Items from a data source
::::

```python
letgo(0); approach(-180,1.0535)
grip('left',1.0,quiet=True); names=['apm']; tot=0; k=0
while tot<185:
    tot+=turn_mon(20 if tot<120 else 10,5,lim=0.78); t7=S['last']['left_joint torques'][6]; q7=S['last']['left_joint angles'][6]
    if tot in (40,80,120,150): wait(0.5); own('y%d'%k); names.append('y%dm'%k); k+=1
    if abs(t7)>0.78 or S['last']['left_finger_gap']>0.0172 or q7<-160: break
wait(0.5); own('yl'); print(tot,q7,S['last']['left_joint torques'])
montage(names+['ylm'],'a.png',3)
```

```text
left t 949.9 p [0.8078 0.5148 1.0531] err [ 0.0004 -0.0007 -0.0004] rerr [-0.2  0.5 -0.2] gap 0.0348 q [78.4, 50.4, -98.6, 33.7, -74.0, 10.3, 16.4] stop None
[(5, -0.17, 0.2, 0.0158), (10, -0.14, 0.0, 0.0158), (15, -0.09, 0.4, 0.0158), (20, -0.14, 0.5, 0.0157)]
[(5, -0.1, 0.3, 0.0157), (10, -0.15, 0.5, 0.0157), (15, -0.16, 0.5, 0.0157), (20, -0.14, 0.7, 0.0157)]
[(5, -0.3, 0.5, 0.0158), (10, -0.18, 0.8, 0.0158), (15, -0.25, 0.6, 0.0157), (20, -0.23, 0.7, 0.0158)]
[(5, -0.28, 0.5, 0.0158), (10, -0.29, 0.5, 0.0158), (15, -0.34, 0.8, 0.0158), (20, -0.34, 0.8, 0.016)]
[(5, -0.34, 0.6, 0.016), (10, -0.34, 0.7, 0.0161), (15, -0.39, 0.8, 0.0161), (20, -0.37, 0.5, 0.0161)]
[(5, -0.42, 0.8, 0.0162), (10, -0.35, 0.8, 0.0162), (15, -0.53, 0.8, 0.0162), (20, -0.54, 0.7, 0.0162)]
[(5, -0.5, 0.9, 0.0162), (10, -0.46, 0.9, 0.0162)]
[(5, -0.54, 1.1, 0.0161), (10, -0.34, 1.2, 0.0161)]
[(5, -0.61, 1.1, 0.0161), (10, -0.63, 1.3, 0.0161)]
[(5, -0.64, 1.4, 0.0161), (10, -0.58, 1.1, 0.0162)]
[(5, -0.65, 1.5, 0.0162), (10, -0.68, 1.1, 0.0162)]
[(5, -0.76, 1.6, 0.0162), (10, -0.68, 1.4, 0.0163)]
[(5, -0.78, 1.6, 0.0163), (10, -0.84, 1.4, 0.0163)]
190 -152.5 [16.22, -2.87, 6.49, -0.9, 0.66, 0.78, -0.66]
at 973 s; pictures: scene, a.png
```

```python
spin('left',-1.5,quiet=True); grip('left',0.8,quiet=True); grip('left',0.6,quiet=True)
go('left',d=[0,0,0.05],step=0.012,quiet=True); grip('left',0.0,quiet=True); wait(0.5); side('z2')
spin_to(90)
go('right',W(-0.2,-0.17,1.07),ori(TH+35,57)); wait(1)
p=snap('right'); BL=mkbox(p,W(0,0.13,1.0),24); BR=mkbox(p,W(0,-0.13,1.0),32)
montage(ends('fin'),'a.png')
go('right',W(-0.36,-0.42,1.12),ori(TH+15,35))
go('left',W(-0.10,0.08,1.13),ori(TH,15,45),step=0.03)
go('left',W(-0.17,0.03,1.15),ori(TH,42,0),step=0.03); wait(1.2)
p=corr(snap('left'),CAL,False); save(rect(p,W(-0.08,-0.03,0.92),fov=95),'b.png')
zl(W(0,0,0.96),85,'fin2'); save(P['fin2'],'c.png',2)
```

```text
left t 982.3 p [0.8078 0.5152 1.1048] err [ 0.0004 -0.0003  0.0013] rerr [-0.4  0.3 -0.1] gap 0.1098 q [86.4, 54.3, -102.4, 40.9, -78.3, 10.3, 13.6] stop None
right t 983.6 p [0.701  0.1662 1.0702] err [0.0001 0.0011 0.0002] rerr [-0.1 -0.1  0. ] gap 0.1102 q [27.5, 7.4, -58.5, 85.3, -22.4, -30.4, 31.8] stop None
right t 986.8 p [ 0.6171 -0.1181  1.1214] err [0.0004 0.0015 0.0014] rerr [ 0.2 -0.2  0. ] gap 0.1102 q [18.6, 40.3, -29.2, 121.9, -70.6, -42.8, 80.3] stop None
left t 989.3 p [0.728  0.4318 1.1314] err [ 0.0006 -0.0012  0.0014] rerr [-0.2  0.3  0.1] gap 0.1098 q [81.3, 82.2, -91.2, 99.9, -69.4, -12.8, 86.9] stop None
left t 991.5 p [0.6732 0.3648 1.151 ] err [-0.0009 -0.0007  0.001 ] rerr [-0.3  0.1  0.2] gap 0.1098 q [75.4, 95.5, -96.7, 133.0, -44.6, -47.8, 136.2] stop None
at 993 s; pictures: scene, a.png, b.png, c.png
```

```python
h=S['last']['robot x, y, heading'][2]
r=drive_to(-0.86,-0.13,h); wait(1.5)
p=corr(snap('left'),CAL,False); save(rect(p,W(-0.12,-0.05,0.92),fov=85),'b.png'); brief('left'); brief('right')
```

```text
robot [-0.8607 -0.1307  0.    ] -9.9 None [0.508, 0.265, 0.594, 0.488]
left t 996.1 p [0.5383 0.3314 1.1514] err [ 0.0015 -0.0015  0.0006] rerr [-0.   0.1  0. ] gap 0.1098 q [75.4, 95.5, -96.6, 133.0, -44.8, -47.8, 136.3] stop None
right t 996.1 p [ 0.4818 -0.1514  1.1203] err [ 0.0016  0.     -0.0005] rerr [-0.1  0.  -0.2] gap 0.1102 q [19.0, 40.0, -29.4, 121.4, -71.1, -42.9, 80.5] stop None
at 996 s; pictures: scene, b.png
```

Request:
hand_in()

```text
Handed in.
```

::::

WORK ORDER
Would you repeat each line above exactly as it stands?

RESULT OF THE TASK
```python
letgo(0); approach(-180,1.0535)
grip('left',1.0,quiet=True); names=['apm']; tot=0; k=0
while tot<185:
    tot+=turn_mon(20 if tot<120 else 10,5,lim=0.78); t7=S['last']['left_joint torques'][6]; q7=S['last']['left_joint angles'][6]
    if tot in (40,80,120,150): wait(0.5); own('y%d'%k); names.append('y%dm'%k); k+=1
    if abs(t7)>0.78 or S['last']['left_finger_gap']>0.0172 or q7<-160: break
wait(0.5); own('yl'); print(tot,q7,S['last']['left_joint torques'])
montage(names+['ylm'],'a.png',3)
```

```text
left t 949.9 p [0.8078 0.5148 1.0531] err [ 0.0004 -0.0007 -0.0004] rerr [-0.2  0.5 -0.2] gap 0.0348 q [78.4, 50.4, -98.6, 33.7, -74.0, 10.3, 16.4] stop None
[(5, -0.17, 0.2, 0.0158), (10, -0.14, 0.0, 0.0158), (15, -0.09, 0.4, 0.0158), (20, -0.14, 0.5, 0.0157)]
[(5, -0.1, 0.3, 0.0157), (10, -0.15, 0.5, 0.0157), (15, -0.16, 0.5, 0.0157), (20, -0.14, 0.7, 0.0157)]
[(5, -0.3, 0.5, 0.0158), (10, -0.18, 0.8, 0.0158), (15, -0.25, 0.6, 0.0157), (20, -0.23, 0.7, 0.0158)]
[(5, -0.28, 0.5, 0.0158), (10, -0.29, 0.5, 0.0158), (15, -0.34, 0.8, 0.0158), (20, -0.34, 0.8, 0.016)]
[(5, -0.34, 0.6, 0.016), (10, -0.34, 0.7, 0.0161), (15, -0.39, 0.8, 0.0161), (20, -0.37, 0.5, 0.0161)]
[(5, -0.42, 0.8, 0.0162), (10, -0.35, 0.8, 0.0162), (15, -0.53, 0.8, 0.0162), (20, -0.54, 0.7, 0.0162)]
[(5, -0.5, 0.9, 0.0162), (10, -0.46, 0.9, 0.0162)]
[(5, -0.54, 1.1, 0.0161), (10, -0.34, 1.2, 0.0161)]
[(5, -0.61, 1.1, 0.0161), (10, -0.63, 1.3, 0.0161)]
[(5, -0.64, 1.4, 0.0161), (10, -0.58, 1.1, 0.0162)]
[(5, -0.65, 1.5, 0.0162), (10, -0.68, 1.1, 0.0162)]
[(5, -0.76, 1.6, 0.0162), (10, -0.68, 1.4, 0.0163)]
[(5, -0.78, 1.6, 0.0163), (10, -0.84, 1.4, 0.0163)]
190 -152.5 [16.22, -2.87, 6.49, -0.9, 0.66, 0.78, -0.66]
at 973 s; pictures: scene, a.png
```

```python
spin('left',-1.5,quiet=True); grip('left',0.8,quiet=True); grip('left',0.6,quiet=True)
go('left',d=[0,0,0.05],step=0.012,quiet=True); grip('left',0.0,quiet=True); wait(0.5); side('z2')
spin_to(90)
go('right',W(-0.2,-0.17,1.07),ori(TH+35,57)); wait(1)
p=snap('right'); BL=mkbox(p,W(0,0.13,1.0),24); BR=mkbox(p,W(0,-0.13,1.0),32)
montage(ends('fin'),'a.png')
go('right',W(-0.36,-0.42,1.12),ori(TH+15,35))
go('left',W(-0.10,0.08,1.13),ori(TH,15,45),step=0.03)
go('left',W(-0.17,0.03,1.15),ori(TH,42,0),step=0.03); wait(1.2)
p=corr(snap('left'),CAL,False); save(rect(p,W(-0.08,-0.03,0.92),fov=95),'b.png')
zl(W(0,0,0.96),85,'fin2'); save(P['fin2'],'c.png',2)
```

```text
left t 982.3 p [0.8078 0.5152 1.1048] err [ 0.0004 -0.0003  0.0013] rerr [-0.4  0.3 -0.1] gap 0.1098 q [86.4, 54.3, -102.4, 40.9, -78.3, 10.3, 13.6] stop None
right t 983.6 p [0.701  0.1662 1.0702] err [0.0001 0.0011 0.0002] rerr [-0.1 -0.1  0. ] gap 0.1102 q [27.5, 7.4, -58.5, 85.3, -22.4, -30.4, 31.8] stop None
right t 986.8 p [ 0.6171 -0.1181  1.1214] err [0.0004 0.0015 0.0014] rerr [ 0.2 -0.2  0. ] gap 0.1102 q [18.6, 40.3, -29.2, 121.9, -70.6, -42.8, 80.3] stop None
left t 989.3 p [0.728  0.4318 1.1314] err [ 0.0006 -0.0012  0.0014] rerr [-0.2  0.3  0.1] gap 0.1098 q [81.3, 82.2, -91.2, 99.9, -69.4, -12.8, 86.9] stop None
left t 991.5 p [0.6732 0.3648 1.151 ] err [-0.0009 -0.0007  0.001 ] rerr [-0.3  0.1  0.2] gap 0.1098 q [75.4, 95.5, -96.7, 133.0, -44.6, -47.8, 136.2] stop None
at 993 s; pictures: scene, a.png, b.png, c.png
```

```python
h=S['last']['robot x, y, heading'][2]
r=drive_to(-0.86,-0.13,h); wait(1.5)
p=corr(snap('left'),CAL,False); save(rect(p,W(-0.12,-0.05,0.92),fov=85),'b.png'); brief('left'); brief('right')
```

```text
robot [-0.8607 -0.1307  0.    ] -9.9 None [0.508, 0.265, 0.594, 0.488]
left t 996.1 p [0.5383 0.3314 1.1514] err [ 0.0015 -0.0015  0.0006] rerr [-0.   0.1  0. ] gap 0.1098 q [75.4, 95.5, -96.6, 133.0, -44.8, -47.8, 136.3] stop None
right t 996.1 p [ 0.4818 -0.1514  1.1203] err [ 0.0016  0.     -0.0005] rerr [-0.1  0.  -0.2] gap 0.1102 q [19.0, 40.0, -29.4, 121.4, -71.1, -42.9, 80.5] stop None
at 996 s; pictures: scene, b.png
```

Request:
hand_in()

```text
Handed in.
```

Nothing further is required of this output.